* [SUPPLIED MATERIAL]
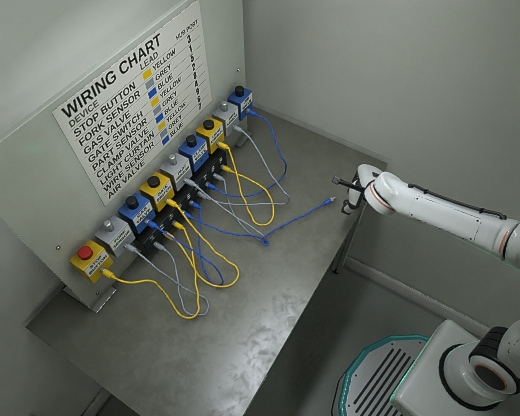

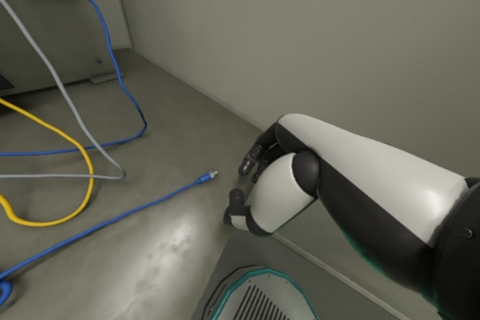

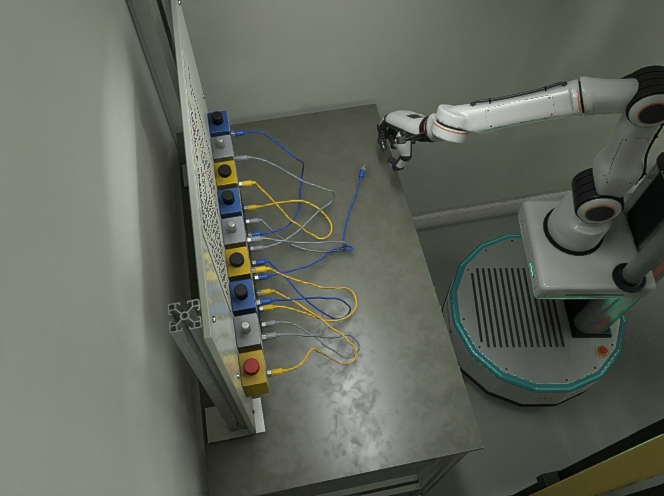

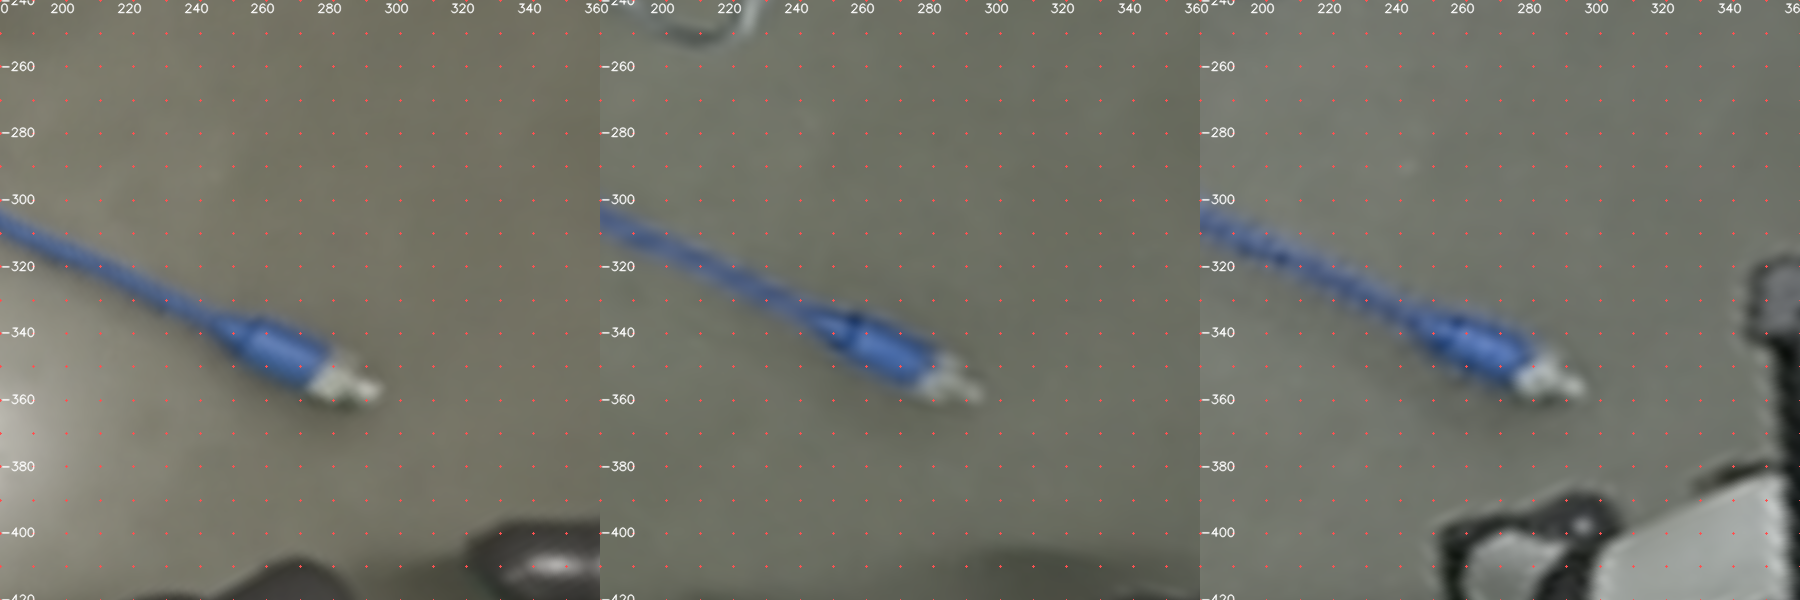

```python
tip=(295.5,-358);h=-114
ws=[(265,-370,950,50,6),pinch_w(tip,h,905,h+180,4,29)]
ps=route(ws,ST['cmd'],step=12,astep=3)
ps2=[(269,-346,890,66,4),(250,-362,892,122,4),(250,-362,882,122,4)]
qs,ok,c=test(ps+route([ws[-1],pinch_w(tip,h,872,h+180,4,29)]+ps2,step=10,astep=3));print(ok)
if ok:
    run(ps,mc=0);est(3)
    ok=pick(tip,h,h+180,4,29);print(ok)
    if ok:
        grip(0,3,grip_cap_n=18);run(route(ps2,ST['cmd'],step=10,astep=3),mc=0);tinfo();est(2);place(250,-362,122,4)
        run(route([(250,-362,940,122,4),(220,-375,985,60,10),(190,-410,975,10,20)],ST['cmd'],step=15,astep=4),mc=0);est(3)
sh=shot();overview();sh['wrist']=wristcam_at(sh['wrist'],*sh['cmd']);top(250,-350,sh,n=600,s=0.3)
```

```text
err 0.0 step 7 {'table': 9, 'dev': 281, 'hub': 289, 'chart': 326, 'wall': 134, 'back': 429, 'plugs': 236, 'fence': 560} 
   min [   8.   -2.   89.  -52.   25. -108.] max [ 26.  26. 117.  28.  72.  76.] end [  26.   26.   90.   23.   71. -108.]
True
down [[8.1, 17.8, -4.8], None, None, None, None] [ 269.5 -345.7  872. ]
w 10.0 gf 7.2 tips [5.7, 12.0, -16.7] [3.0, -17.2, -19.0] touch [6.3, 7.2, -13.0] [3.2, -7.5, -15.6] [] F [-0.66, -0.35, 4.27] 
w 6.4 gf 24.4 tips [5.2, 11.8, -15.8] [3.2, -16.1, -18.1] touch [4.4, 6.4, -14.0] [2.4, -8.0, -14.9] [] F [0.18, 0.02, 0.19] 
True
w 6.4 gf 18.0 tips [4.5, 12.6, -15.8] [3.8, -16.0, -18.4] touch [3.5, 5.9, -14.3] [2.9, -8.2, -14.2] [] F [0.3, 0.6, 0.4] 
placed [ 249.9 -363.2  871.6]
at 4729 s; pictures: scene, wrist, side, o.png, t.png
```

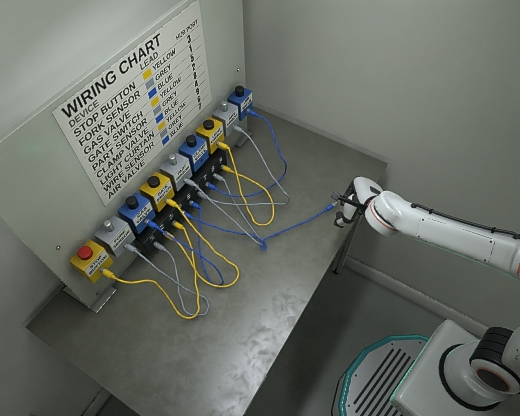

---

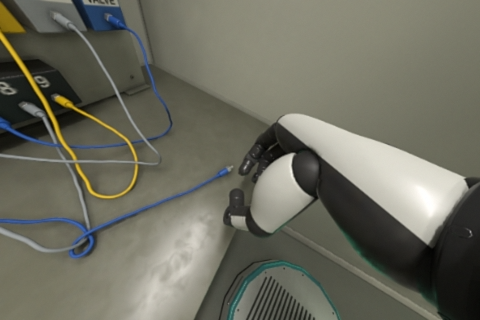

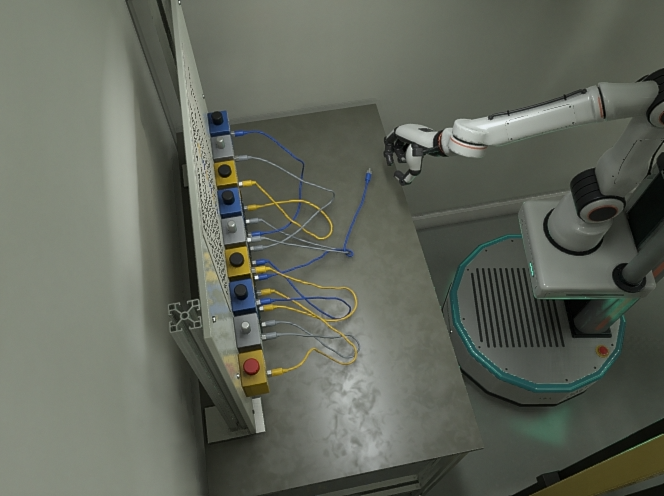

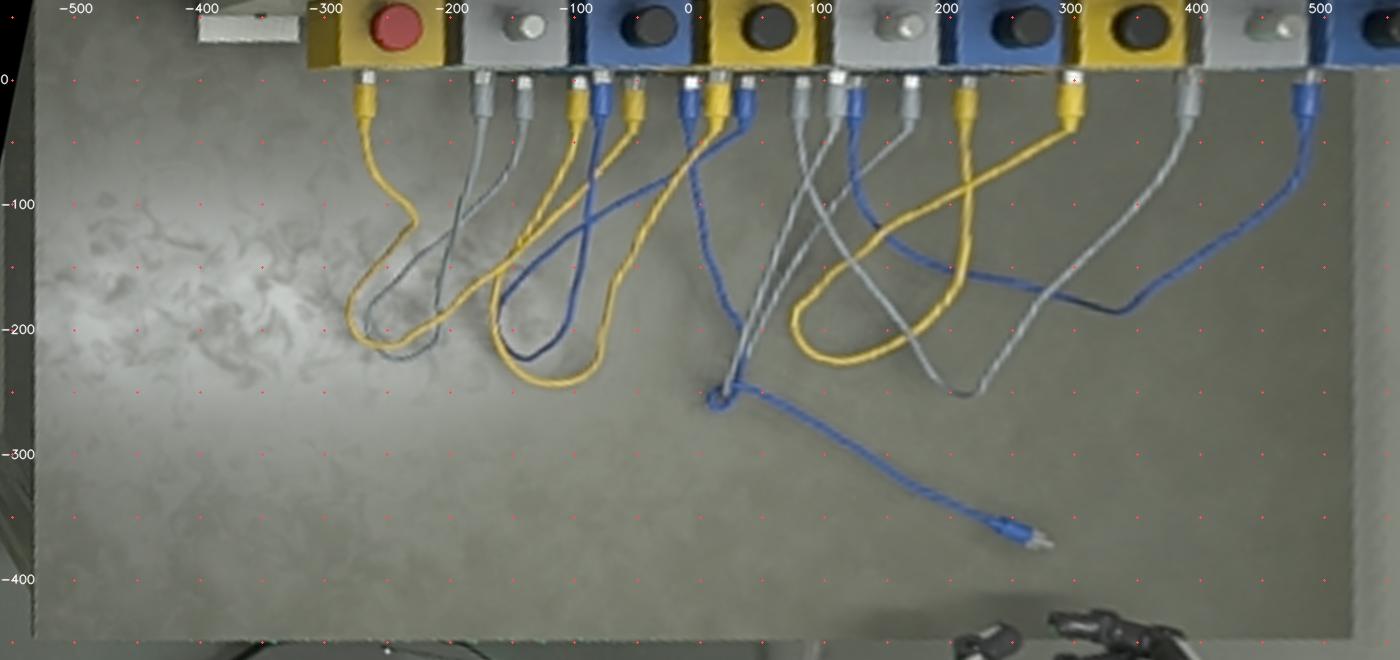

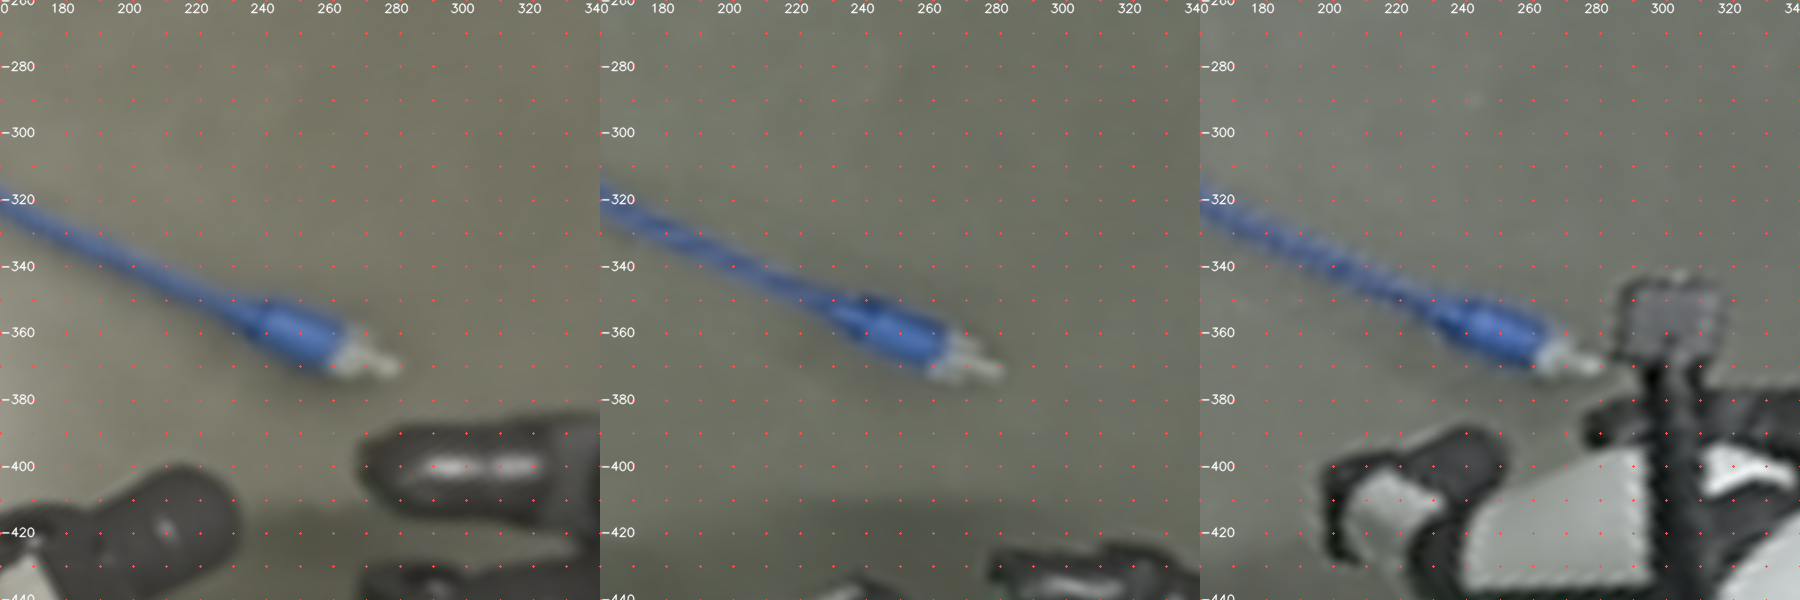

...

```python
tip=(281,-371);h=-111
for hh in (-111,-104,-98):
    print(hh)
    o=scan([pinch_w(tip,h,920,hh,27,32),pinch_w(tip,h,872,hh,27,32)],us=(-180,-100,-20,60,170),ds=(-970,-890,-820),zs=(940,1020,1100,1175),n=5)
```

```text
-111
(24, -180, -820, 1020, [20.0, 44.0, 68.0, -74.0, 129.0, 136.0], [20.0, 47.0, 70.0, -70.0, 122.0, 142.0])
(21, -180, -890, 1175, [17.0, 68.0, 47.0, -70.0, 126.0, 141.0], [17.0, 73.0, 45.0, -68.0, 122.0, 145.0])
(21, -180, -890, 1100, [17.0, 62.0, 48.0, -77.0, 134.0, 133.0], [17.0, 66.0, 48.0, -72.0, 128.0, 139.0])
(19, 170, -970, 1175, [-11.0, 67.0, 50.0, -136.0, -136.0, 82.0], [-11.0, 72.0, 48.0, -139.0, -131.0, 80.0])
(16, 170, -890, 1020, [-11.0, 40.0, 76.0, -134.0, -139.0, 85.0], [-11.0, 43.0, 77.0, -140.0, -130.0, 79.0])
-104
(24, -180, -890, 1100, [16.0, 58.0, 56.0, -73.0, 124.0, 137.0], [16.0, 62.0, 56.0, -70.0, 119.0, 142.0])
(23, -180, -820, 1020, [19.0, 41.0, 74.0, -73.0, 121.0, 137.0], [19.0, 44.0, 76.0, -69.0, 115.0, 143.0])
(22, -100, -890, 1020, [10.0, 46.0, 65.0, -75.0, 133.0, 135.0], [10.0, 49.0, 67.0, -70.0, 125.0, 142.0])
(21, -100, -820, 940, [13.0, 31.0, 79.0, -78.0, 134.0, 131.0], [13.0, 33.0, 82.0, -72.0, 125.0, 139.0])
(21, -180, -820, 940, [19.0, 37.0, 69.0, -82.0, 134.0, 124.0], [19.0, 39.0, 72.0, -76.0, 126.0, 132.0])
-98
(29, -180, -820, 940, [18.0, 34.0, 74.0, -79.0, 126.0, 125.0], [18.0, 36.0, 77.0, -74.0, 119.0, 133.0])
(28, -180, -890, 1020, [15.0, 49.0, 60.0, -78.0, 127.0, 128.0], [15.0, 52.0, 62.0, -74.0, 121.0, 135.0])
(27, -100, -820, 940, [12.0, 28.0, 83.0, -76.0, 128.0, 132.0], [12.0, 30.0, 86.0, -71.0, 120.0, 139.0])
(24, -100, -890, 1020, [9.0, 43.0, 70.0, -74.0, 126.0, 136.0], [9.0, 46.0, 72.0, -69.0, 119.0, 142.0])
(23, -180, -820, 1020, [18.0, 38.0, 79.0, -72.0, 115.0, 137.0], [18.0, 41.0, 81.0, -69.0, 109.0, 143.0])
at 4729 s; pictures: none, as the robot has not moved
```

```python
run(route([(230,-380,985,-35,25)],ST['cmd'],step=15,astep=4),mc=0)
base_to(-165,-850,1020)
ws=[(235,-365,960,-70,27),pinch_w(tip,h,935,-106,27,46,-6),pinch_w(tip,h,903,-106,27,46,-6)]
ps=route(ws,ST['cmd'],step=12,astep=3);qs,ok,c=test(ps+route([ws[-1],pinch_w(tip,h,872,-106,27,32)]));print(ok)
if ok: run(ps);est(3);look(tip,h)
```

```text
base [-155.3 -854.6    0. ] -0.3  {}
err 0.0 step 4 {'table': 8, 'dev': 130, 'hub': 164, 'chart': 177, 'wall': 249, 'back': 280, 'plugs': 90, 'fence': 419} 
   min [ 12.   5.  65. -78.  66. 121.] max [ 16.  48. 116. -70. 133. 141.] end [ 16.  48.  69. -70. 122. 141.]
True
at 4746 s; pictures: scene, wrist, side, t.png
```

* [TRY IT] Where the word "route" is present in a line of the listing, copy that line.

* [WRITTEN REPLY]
ps=route(ws,ST['cmd'],step=12,astep=3)
qs,ok,c=test(ps+route([ws[-1],pinch_w(tip,h,872,h+180,4,29)]+ps2,step=10,astep=3));print(ok)
        grip(0,3,grip_cap_n=18);run(route(ps2,ST['cmd'],step=10,astep=3),mc=0);tinfo();est(2);place(250,-362,122,4)
        run(route([(250,-362,940,122,4),(220,-375,985,60,10),(190,-410,975,10,20)],ST['cmd'],step=15,astep=4),mc=0);est(3)
run(route([(230,-380,985,-35,25)],ST['cmd'],step=15,astep=4),mc=0)
ps=route(ws,ST['cmd'],step=12,astep=3);qs,ok,c=test(ps+route([ws[-1],pinch_w(tip,h,872,-106,27,32)]));print(ok)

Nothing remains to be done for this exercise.